Meditation sessions are proving a hit for members of the Royal College
of Psychiatrists at their Annual Meeting at Imperial College, London -
with a growing number claiming they are turning to the spiritual
discipline to combat anxiety and burnout.

Meditation workshops, run by the College’s 2,000-strong Spirituality
Special Interest Group, are overbooked. “It seems to be an indication of
the need for spiritual nourishment, something that College members are
not finding easily in the outside world,” says Dr Sarah Eagger, chair of
the Spirituality Group.

Dr Eagger, consultant psychiatrist at St Charles Hospital, London, said
her daily meditation practice was as important in her everyday work as
her medical training. “A strong spiritual practice really comes into its
own when you are faced with a very distressed patient, while also coping
with the pressures of working in teams under immense stress, and then
having to spend hours filling in forms that make you feel that you are
not trusted. I am stressed enough as it is. Without meditation practice
to keep a still space inside, I would be suffering burn-out.”

Dr Andrew Powell, the founding chair of the Spirituality Group, said:
“There is a level of concern within the profession about being trapped
in a culture of measurement and box-ticking. The result is that it’s
becoming ever more difficult to practice psychiatry, to contain the
anxiety and concerns of our patients, to maintain a common humanity and
avoid getting caught up in an ‘us and them’ mentality.”

However, many mental health practitioners struggle to understand the
relevance of spirituality to their work, the meeting was told.
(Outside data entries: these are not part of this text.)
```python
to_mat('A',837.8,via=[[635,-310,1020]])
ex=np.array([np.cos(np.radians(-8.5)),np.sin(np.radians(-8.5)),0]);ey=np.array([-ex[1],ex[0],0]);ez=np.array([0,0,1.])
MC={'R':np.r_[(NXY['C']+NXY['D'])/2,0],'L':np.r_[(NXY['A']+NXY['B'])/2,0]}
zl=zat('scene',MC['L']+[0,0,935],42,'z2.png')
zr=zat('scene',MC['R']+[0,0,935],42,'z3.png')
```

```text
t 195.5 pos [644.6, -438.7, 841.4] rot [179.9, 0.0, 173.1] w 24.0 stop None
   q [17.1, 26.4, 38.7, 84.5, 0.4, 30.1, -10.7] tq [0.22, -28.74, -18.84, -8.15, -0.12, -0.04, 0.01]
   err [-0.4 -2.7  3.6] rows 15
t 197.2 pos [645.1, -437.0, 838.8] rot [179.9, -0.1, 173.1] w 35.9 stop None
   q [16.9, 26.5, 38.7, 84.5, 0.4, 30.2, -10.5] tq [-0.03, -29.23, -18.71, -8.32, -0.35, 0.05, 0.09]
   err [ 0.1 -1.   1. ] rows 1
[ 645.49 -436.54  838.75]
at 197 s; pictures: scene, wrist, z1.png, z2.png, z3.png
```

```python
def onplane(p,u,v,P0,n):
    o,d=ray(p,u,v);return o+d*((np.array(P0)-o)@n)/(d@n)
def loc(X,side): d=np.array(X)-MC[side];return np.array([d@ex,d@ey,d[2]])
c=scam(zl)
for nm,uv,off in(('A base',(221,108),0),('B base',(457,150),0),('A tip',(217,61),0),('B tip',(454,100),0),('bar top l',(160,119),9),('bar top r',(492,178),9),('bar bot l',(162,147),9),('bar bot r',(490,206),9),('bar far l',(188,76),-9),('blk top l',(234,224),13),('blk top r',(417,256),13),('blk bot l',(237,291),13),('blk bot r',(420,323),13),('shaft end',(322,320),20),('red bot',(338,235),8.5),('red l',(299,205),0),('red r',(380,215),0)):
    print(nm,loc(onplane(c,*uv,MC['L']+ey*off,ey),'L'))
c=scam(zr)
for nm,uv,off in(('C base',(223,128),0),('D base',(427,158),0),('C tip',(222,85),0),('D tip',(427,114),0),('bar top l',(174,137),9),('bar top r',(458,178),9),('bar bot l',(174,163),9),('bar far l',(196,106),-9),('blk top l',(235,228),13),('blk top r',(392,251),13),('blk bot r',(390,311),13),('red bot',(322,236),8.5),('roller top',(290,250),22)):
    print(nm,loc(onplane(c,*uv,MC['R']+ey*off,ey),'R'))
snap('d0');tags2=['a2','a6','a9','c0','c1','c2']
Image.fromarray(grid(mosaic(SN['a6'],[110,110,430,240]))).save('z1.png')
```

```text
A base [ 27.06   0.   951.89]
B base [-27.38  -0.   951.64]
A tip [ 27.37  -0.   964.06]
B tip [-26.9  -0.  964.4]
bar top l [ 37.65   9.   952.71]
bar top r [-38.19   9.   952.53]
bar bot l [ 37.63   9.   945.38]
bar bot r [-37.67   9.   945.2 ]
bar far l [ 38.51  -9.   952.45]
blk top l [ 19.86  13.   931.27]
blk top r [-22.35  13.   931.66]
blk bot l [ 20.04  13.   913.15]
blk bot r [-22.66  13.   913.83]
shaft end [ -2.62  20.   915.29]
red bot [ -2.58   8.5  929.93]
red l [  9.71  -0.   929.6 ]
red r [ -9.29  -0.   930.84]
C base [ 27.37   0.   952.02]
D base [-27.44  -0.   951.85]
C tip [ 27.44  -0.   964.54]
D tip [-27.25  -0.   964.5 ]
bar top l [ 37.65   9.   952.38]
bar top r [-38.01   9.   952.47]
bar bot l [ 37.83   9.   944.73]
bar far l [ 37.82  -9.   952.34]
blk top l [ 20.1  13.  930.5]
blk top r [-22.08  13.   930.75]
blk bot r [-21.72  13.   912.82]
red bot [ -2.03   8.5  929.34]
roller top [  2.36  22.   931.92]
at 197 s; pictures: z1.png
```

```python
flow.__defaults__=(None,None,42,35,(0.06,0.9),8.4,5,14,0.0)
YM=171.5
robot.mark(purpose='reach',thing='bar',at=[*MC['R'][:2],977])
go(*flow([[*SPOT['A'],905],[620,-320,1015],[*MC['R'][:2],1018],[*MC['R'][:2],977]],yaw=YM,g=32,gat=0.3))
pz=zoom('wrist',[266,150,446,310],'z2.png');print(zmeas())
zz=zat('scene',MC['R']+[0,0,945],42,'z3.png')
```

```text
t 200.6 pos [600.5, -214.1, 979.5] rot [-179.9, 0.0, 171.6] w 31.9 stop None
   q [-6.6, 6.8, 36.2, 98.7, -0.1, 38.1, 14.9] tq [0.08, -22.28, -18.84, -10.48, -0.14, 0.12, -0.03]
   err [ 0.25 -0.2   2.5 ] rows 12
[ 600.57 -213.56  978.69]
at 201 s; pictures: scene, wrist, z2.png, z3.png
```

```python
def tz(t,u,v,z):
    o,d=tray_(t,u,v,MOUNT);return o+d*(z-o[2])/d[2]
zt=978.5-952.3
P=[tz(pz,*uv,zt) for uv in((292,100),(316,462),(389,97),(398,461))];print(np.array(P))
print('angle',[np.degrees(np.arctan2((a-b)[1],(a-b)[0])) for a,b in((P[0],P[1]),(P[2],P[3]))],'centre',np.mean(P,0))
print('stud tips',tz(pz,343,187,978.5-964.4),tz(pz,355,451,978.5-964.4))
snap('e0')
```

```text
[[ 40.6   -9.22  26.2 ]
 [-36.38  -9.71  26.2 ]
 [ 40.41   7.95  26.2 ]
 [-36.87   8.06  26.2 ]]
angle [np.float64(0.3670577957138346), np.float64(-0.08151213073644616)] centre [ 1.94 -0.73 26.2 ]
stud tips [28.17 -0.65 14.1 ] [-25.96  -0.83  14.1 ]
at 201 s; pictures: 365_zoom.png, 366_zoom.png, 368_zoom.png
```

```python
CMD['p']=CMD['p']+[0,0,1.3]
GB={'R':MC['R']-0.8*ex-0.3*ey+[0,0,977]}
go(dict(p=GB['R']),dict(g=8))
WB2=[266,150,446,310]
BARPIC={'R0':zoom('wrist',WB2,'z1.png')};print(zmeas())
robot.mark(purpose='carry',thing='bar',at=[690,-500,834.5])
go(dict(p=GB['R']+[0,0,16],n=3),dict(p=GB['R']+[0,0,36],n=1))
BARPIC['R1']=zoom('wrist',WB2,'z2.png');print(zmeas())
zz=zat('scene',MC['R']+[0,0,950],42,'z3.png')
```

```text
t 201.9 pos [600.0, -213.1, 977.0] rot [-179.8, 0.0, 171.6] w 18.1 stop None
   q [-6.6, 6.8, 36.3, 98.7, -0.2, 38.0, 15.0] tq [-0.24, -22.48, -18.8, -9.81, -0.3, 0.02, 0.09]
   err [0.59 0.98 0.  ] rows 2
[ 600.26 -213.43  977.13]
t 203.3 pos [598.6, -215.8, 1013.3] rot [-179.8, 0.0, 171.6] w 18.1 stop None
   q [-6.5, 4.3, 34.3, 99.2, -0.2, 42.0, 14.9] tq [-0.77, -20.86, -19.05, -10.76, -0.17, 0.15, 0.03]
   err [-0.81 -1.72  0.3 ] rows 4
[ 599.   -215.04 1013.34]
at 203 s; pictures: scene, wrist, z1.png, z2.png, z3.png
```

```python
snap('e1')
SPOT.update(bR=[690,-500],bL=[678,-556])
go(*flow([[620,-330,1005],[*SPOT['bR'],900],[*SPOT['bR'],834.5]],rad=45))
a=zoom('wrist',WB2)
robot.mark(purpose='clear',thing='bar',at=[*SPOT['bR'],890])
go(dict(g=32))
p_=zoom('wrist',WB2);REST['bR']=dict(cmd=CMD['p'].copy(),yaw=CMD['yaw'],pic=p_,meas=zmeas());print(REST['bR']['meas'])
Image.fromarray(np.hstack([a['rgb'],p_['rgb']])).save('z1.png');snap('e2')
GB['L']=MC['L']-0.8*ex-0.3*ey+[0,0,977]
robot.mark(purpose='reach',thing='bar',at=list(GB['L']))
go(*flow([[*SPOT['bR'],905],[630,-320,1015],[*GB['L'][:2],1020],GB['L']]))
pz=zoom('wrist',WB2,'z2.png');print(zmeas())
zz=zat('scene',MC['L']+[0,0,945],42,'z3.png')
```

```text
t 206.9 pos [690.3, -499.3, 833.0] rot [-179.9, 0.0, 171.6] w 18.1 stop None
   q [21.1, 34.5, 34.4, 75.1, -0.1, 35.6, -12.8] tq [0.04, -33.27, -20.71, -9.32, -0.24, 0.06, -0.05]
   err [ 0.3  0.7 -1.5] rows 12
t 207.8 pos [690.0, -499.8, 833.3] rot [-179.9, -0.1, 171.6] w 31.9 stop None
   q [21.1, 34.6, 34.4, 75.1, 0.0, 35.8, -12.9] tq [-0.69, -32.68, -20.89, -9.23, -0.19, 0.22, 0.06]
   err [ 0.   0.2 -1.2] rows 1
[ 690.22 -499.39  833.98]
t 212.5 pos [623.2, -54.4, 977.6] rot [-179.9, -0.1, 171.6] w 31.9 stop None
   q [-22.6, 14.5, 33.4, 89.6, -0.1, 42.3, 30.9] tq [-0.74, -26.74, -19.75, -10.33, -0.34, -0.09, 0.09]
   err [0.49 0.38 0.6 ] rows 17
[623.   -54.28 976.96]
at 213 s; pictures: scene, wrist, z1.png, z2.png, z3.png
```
Julia
Head, specialist chaplain at the Maudsley Hospital in London, told the
conference that spirituality is increasingly recognised as a vital part
of good mental health care.

“The National Institute for Mental Health in England is just the latest
body to acknowledge the limitations of modern medicine by recommending
that practitioners provide spiritual support alongside physical
treatments, including medication,” said Dr Head who coordinates
‘recovery’ training programmes for 300 mental health practitioners in
the London boroughs of Southwark and Lambeth.

“Practitioners should be encouraging hope, and fostering a desire for
change and the possibility of recovery. Yet this idea of healing, as
opposed to clinical treatment, is something that is foreign to many
practitioners,” she said. ‘They feel trapped in a culture where
measuring clinical activity is the priority. It takes them time to
understand that in order to support their patients’ recovery, they need
to feel valued themselves and to take time for their own nurture.’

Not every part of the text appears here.